Такое впечатление, что Паунд уже читал «Улисс» и говорит все это также и о нем, но нет, главного городского романа западной литературы еще нет и в помине. Впрочем, его персонажи тут и там выглядывают из «Дублинцев» — но это мы ретроспективно, из сегодня знаем. А в июле 1914 года знать это мог только Господь Бог, с которым у героев Джойса, начиная с «Портрета художника в юности» сложились непростые отношения. В «Дублинцах» эти отношения еще довольно просты – там герои все незамысловатые, верующие (католики, в основном), нормальные для того времени. Как написал Эзра Паунд, «он классик, так как имеет дело с нормальными вещами и нормальными людьми».

«Позвольте! — воскликнет из своего литературного небытия злобный старичок из отдела некрологов газеты Times, — Позвольте! Он же ирландец, и вообще все это про ирландцев, их шутки, их бесконечные песни, их все свое. Город их, совсем на Лондон не похож, и даже на Бирмингем, не говоря уже об Эдинбурге. Да и вообще, у ирландцев и смерть своя специальная, ирландская!» Старичок размахивает истрепанной газеткой, той самой, в которой были напечатаны его собственные слова. Наш взгляд ухватывает на потрясаемых листках обрывки фразы — «intensely alive, fundamentally Irish, full of Rabelaisian ‘humour’», дедушка засовывает газету во внутренний карман пиджака и, кряхтя, залезает обратно в вечность, а мы продолжаем читать Паунда: «удивительно, что мистер Джойс – ирландец. Все весьма устали от метаний ирландского – или кельтского – воображения (или “фантазии” как я, думаю, они называют это сейчас). Мистер Джойс не мечется. Он дает определения. Он не является институцией, предназначенной для продвижения ирландских крестьянских промыслов. Он принимает международный стандарт прозы и соответствует ему».

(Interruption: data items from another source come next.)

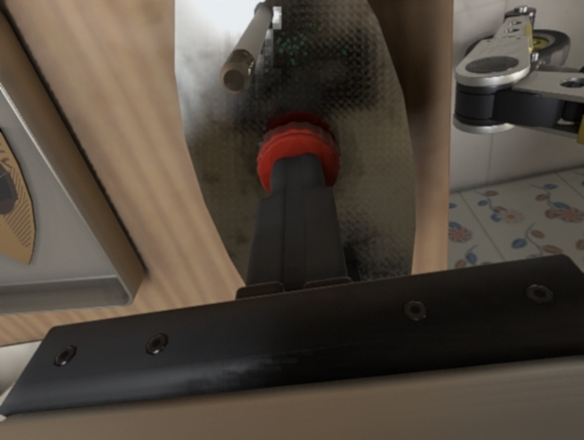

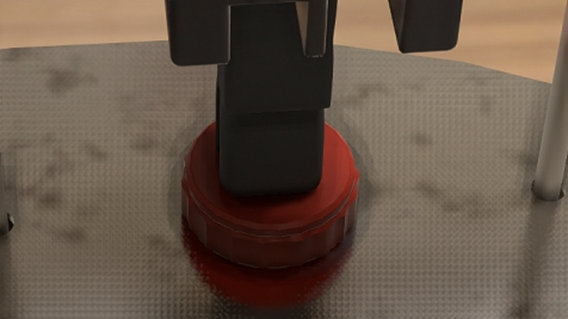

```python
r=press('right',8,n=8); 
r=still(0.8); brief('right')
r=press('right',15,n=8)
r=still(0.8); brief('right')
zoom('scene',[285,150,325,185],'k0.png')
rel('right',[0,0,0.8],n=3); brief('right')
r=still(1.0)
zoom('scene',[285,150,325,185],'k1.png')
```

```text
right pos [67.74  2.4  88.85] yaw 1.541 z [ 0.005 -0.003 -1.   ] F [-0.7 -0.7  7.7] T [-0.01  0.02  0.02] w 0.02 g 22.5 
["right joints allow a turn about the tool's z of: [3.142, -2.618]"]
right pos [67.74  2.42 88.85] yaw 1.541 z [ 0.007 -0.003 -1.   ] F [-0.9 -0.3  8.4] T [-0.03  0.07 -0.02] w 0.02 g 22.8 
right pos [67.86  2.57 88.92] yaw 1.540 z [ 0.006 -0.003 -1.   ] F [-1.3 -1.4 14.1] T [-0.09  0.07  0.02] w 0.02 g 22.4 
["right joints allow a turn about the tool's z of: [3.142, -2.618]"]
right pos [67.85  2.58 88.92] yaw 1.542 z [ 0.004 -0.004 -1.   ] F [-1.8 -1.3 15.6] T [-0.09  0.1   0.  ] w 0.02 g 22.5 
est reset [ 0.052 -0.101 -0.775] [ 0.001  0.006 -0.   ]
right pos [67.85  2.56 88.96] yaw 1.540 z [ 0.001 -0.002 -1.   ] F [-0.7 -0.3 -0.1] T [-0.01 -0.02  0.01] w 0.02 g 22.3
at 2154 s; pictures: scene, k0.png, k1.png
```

Обе главные темы «Дублинцев» определены Паундом – реализм и (не)ирландскость Джойса. Но есть еще одна, может быть, главная тема и книги, и жизни, — смерть.

В этой точке, пожалуй, стоит остановиться и задать себе вопрос: а какого черта я все это рассказываю? Кому могут быть интересны литературные дрязги в чужих странах столетней примерно давности? Какое все это имеет отношение к нам сегодня?

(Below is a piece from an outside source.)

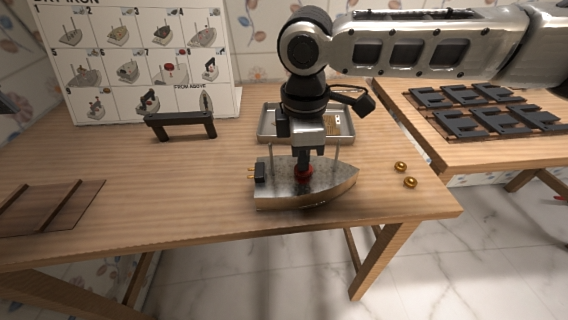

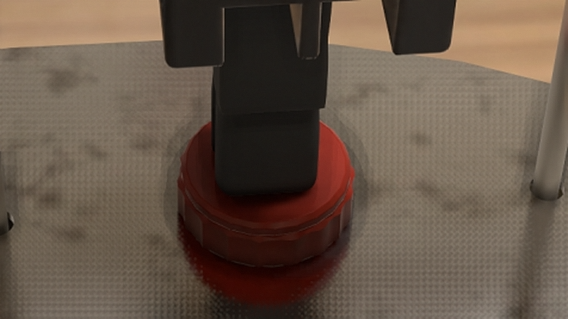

В сущности, никакое, если бы не, к примеру, вот это: 

 

«Обильные слезы выступили в глазах у Габриэла. У него никогда не было такого чувства ни к одной женщине, но он точно знал, что это чувство – любовь. Слезы еще обильней наполнили его глаза, и ему представилось в полутьме, что он видит фигурку юноши, стоящего под деревом, с которого текут струи дождя. Невдалеке были другие фигуры. Душа его приблизилась к тем краям, где обитают обширные сонмы мертвых. Он сознавал их причудливое мерцающее существование, однако был бессилен его постичь. Его собственная личность растворялась в сумеречном неосязаемом мире, и весь тот весомый мир, который эти усопшие некогда воздвигали, в котором жили, беззвучно сжимался и растворялся.

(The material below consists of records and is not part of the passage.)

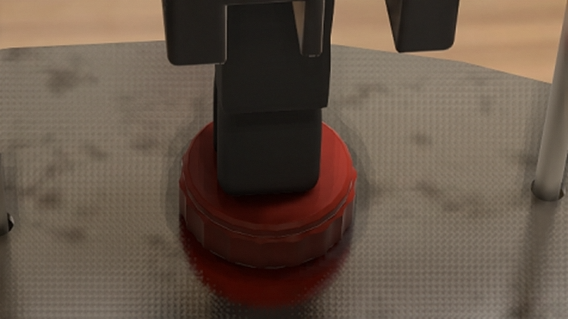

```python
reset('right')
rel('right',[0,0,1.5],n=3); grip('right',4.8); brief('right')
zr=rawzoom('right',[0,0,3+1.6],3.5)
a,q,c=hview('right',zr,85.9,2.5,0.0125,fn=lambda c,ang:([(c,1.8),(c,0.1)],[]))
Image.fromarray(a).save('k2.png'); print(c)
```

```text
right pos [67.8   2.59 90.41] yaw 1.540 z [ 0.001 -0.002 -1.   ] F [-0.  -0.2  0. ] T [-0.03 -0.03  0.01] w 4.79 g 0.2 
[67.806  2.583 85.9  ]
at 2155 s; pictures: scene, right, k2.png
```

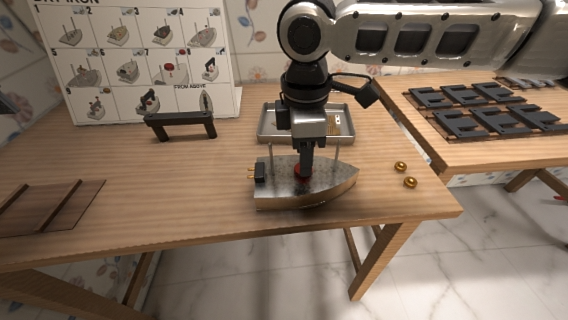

Легкий шелест снаружи заставил его обернуться к окну. Снова пошел снег. Он сонно глядел на темные и серебристые хлопья, наискосок пересекающие полосу света. Подходит время и для него собираться в путешествие на закат. Да, газеты не ошибались: по всей Ирландии шел снег. Он падал во всех частях сумрачной центральной равнины, на безлесных холмах, мягко упадал на болота Аллена и дальше к западу упадал мягко в темные и буйные воды Шеннона. Он падал и во всех частях одинокого кладбища на холме, где лежал Майкл Фьюри. Он скапливался на покривившихся крестах и надгробиях, на ограде нешироких входных ворот, на голых колючках терна. Душа Габриэла медленно истаивала. Он слушал, как тихо падает снег по всей вселенной и упадает тихо, как нисхождение их последнего конца, на всех живущих и мертвых»*.

 

Я позволил себе процитировать целиком один из самых цитируемых в последние сто лет пассажей в англоязычной литературе. Объем моего небольшого эссе вопиет против такого, но я все же не выдержал и это сделал, точно так же как не могут остановиться и цитируют целиком эти последние два абзаца рассказа Джойса «Мертвые» очень многие – критики, литературоведы, драматурги, просто читатели и даже кинорежиссеры. Недавний фильм Альмодовара кончается не чем иным, как этим снегом, только падает он на Нью-Йорк. Дело, конечно, не в медленной красоте этого литературного снега, а в том, что падает он на нас всех.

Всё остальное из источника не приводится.